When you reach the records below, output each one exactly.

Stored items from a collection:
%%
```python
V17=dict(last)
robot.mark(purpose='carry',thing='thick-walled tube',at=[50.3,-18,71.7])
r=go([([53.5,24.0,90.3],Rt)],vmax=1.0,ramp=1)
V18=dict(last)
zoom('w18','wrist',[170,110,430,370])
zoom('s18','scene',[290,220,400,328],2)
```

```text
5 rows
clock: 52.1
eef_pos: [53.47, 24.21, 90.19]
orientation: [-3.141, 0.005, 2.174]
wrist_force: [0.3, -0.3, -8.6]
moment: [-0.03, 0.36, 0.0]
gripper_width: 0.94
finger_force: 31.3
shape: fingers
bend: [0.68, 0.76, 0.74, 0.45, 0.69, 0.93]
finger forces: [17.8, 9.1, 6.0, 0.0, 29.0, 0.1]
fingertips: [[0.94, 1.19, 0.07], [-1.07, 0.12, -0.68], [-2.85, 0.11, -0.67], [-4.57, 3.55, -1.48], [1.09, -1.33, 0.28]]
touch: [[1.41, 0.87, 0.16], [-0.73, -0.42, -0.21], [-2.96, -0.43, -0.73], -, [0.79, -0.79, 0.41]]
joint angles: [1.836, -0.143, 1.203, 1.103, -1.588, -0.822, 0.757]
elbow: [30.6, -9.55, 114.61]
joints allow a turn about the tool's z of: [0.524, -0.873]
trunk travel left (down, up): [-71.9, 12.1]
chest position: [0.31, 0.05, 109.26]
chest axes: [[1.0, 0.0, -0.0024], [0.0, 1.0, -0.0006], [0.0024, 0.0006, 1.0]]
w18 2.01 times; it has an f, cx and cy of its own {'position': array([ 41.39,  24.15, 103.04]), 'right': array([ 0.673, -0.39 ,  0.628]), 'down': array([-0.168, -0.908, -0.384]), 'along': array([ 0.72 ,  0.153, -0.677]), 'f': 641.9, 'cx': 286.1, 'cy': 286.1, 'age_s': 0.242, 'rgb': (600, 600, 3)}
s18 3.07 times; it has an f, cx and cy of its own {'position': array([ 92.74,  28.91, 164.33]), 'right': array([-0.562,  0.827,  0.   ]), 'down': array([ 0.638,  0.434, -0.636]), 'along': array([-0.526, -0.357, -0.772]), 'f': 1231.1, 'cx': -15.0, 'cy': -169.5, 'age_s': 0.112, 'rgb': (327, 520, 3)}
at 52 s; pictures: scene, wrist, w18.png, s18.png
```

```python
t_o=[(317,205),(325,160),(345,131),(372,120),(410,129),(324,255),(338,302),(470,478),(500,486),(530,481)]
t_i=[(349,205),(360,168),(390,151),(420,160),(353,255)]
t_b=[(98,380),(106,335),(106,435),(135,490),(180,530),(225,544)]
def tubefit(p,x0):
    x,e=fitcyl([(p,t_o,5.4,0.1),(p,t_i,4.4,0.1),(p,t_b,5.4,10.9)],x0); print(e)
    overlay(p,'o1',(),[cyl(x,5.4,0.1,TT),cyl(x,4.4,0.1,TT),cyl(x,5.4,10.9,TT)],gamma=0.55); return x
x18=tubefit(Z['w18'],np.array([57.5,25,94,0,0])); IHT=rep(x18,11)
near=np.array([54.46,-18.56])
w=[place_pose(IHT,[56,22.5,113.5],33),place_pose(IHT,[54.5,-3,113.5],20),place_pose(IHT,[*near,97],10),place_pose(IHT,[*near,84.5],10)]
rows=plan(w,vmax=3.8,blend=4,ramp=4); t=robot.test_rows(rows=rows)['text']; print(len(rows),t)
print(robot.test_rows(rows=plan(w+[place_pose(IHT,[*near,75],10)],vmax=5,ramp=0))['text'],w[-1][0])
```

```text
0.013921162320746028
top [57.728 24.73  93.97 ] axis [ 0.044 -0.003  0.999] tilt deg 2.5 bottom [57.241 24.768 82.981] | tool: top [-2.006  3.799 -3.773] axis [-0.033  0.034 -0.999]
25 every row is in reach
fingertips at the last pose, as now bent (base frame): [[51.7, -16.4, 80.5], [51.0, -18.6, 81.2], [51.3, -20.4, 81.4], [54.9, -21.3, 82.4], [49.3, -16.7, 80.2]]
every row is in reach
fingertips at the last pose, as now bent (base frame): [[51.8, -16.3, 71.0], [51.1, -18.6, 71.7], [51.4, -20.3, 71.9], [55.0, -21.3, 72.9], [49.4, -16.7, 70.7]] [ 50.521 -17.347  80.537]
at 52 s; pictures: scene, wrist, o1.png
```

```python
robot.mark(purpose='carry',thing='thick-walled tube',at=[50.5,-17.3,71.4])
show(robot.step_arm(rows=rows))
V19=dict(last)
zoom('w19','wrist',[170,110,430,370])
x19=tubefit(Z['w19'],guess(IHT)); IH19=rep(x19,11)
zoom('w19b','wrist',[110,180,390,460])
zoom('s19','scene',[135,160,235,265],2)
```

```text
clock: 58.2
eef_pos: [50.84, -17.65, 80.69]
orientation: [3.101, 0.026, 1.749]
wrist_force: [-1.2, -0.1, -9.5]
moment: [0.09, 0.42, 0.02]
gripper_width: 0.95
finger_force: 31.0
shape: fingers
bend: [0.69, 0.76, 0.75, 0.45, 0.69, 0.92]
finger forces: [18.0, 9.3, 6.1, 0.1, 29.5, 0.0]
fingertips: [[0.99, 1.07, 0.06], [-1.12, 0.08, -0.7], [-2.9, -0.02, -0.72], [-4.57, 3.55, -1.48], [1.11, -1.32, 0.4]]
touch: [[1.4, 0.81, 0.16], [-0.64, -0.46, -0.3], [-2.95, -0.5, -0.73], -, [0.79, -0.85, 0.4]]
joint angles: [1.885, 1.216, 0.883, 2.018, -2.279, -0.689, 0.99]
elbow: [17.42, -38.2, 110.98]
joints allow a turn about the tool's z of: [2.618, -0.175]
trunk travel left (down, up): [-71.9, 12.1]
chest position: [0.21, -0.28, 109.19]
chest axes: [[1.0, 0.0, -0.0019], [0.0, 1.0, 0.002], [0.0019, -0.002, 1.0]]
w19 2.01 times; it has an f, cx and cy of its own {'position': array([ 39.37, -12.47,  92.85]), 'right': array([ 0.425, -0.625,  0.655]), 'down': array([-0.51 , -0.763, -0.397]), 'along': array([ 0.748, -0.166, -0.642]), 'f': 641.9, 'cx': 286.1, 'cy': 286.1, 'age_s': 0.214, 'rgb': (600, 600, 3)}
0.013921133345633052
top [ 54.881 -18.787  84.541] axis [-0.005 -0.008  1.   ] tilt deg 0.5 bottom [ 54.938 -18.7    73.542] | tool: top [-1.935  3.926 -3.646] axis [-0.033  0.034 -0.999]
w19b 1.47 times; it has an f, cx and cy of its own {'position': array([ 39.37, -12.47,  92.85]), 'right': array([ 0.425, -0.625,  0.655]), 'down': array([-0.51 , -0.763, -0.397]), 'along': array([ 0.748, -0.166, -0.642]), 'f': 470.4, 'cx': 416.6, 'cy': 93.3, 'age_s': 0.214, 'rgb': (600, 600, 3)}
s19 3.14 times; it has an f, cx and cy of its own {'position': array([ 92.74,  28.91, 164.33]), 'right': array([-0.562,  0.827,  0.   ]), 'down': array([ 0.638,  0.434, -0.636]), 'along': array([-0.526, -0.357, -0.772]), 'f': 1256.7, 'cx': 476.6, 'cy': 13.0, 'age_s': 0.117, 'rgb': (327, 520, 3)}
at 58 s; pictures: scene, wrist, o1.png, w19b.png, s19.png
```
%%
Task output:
```python
V17=dict(last)
robot.mark(purpose='carry',thing='thick-walled tube',at=[50.3,-18,71.7])
r=go([([53.5,24.0,90.3],Rt)],vmax=1.0,ramp=1)
V18=dict(last)
zoom('w18','wrist',[170,110,430,370])
zoom('s18','scene',[290,220,400,328],2)
```

```text
5 rows
clock: 52.1
eef_pos: [53.47, 24.21, 90.19]
orientation: [-3.141, 0.005, 2.174]
wrist_force: [0.3, -0.3, -8.6]
moment: [-0.03, 0.36, 0.0]
gripper_width: 0.94
finger_force: 31.3
shape: fingers
bend: [0.68, 0.76, 0.74, 0.45, 0.69, 0.93]
finger forces: [17.8, 9.1, 6.0, 0.0, 29.0, 0.1]
fingertips: [[0.94, 1.19, 0.07], [-1.07, 0.12, -0.68], [-2.85, 0.11, -0.67], [-4.57, 3.55, -1.48], [1.09, -1.33, 0.28]]
touch: [[1.41, 0.87, 0.16], [-0.73, -0.42, -0.21], [-2.96, -0.43, -0.73], -, [0.79, -0.79, 0.41]]
joint angles: [1.836, -0.143, 1.203, 1.103, -1.588, -0.822, 0.757]
elbow: [30.6, -9.55, 114.61]
joints allow a turn about the tool's z of: [0.524, -0.873]
trunk travel left (down, up): [-71.9, 12.1]
chest position: [0.31, 0.05, 109.26]
chest axes: [[1.0, 0.0, -0.0024], [0.0, 1.0, -0.0006], [0.0024, 0.0006, 1.0]]
w18 2.01 times; it has an f, cx and cy of its own {'position': array([ 41.39,  24.15, 103.04]), 'right': array([ 0.673, -0.39 ,  0.628]), 'down': array([-0.168, -0.908, -0.384]), 'along': array([ 0.72 ,  0.153, -0.677]), 'f': 641.9, 'cx': 286.1, 'cy': 286.1, 'age_s': 0.242, 'rgb': (600, 600, 3)}
s18 3.07 times; it has an f, cx and cy of its own {'position': array([ 92.74,  28.91, 164.33]), 'right': array([-0.562,  0.827,  0.   ]), 'down': array([ 0.638,  0.434, -0.636]), 'along': array([-0.526, -0.357, -0.772]), 'f': 1231.1, 'cx': -15.0, 'cy': -169.5, 'age_s': 0.112, 'rgb': (327, 520, 3)}
at 52 s; pictures: scene, wrist, w18.png, s18.png
```

```python
t_o=[(317,205),(325,160),(345,131),(372,120),(410,129),(324,255),(338,302),(470,478),(500,486),(530,481)]
t_i=[(349,205),(360,168),(390,151),(420,160),(353,255)]
t_b=[(98,380),(106,335),(106,435),(135,490),(180,530),(225,544)]
def tubefit(p,x0):
    x,e=fitcyl([(p,t_o,5.4,0.1),(p,t_i,4.4,0.1),(p,t_b,5.4,10.9)],x0); print(e)
    overlay(p,'o1',(),[cyl(x,5.4,0.1,TT),cyl(x,4.4,0.1,TT),cyl(x,5.4,10.9,TT)],gamma=0.55); return x
x18=tubefit(Z['w18'],np.array([57.5,25,94,0,0])); IHT=rep(x18,11)
near=np.array([54.46,-18.56])
w=[place_pose(IHT,[56,22.5,113.5],33),place_pose(IHT,[54.5,-3,113.5],20),place_pose(IHT,[*near,97],10),place_pose(IHT,[*near,84.5],10)]
rows=plan(w,vmax=3.8,blend=4,ramp=4); t=robot.test_rows(rows=rows)['text']; print(len(rows),t)
print(robot.test_rows(rows=plan(w+[place_pose(IHT,[*near,75],10)],vmax=5,ramp=0))['text'],w[-1][0])
```

```text
0.013921162320746028
top [57.728 24.73  93.97 ] axis [ 0.044 -0.003  0.999] tilt deg 2.5 bottom [57.241 24.768 82.981] | tool: top [-2.006  3.799 -3.773] axis [-0.033  0.034 -0.999]
25 every row is in reach
fingertips at the last pose, as now bent (base frame): [[51.7, -16.4, 80.5], [51.0, -18.6, 81.2], [51.3, -20.4, 81.4], [54.9, -21.3, 82.4], [49.3, -16.7, 80.2]]
every row is in reach
fingertips at the last pose, as now bent (base frame): [[51.8, -16.3, 71.0], [51.1, -18.6, 71.7], [51.4, -20.3, 71.9], [55.0, -21.3, 72.9], [49.4, -16.7, 70.7]] [ 50.521 -17.347  80.537]
at 52 s; pictures: scene, wrist, o1.png
```

```python
robot.mark(purpose='carry',thing='thick-walled tube',at=[50.5,-17.3,71.4])
show(robot.step_arm(rows=rows))
V19=dict(last)
zoom('w19','wrist',[170,110,430,370])
x19=tubefit(Z['w19'],guess(IHT)); IH19=rep(x19,11)
zoom('w19b','wrist',[110,180,390,460])
zoom('s19','scene',[135,160,235,265],2)
```

```text
clock: 58.2
eef_pos: [50.84, -17.65, 80.69]
orientation: [3.101, 0.026, 1.749]
wrist_force: [-1.2, -0.1, -9.5]
moment: [0.09, 0.42, 0.02]
gripper_width: 0.95
finger_force: 31.0
shape: fingers
bend: [0.69, 0.76, 0.75, 0.45, 0.69, 0.92]
finger forces: [18.0, 9.3, 6.1, 0.1, 29.5, 0.0]
fingertips: [[0.99, 1.07, 0.06], [-1.12, 0.08, -0.7], [-2.9, -0.02, -0.72], [-4.57, 3.55, -1.48], [1.11, -1.32, 0.4]]
touch: [[1.4, 0.81, 0.16], [-0.64, -0.46, -0.3], [-2.95, -0.5, -0.73], -, [0.79, -0.85, 0.4]]
joint angles: [1.885, 1.216, 0.883, 2.018, -2.279, -0.689, 0.99]
elbow: [17.42, -38.2, 110.98]
joints allow a turn about the tool's z of: [2.618, -0.175]
trunk travel left (down, up): [-71.9, 12.1]
chest position: [0.21, -0.28, 109.19]
chest axes: [[1.0, 0.0, -0.0019], [0.0, 1.0, 0.002], [0.0019, -0.002, 1.0]]
w19 2.01 times; it has an f, cx and cy of its own {'position': array([ 39.37, -12.47,  92.85]), 'right': array([ 0.425, -0.625,  0.655]), 'down': array([-0.51 , -0.763, -0.397]), 'along': array([ 0.748, -0.166, -0.642]), 'f': 641.9, 'cx': 286.1, 'cy': 286.1, 'age_s': 0.214, 'rgb': (600, 600, 3)}
0.013921133345633052
top [ 54.881 -18.787  84.541] axis [-0.005 -0.008  1.   ] tilt deg 0.5 bottom [ 54.938 -18.7    73.542] | tool: top [-1.935  3.926 -3.646] axis [-0.033  0.034 -0.999]
w19b 1.47 times; it has an f, cx and cy of its own {'position': array([ 39.37, -12.47,  92.85]), 'right': array([ 0.425, -0.625,  0.655]), 'down': array([-0.51 , -0.763, -0.397]), 'along': array([ 0.748, -0.166, -0.642]), 'f': 470.4, 'cx': 416.6, 'cy': 93.3, 'age_s': 0.214, 'rgb': (600, 600, 3)}
s19 3.14 times; it has an f, cx and cy of its own {'position': array([ 92.74,  28.91, 164.33]), 'right': array([-0.562,  0.827,  0.   ]), 'down': array([ 0.638,  0.434, -0.636]), 'along': array([-0.526, -0.357, -0.772]), 'f': 1256.7, 'cx': 476.6, 'cy': 13.0, 'age_s': 0.117, 'rgb': (327, 520, 3)}
at 58 s; pictures: scene, wrist, o1.png, w19b.png, s19.png
```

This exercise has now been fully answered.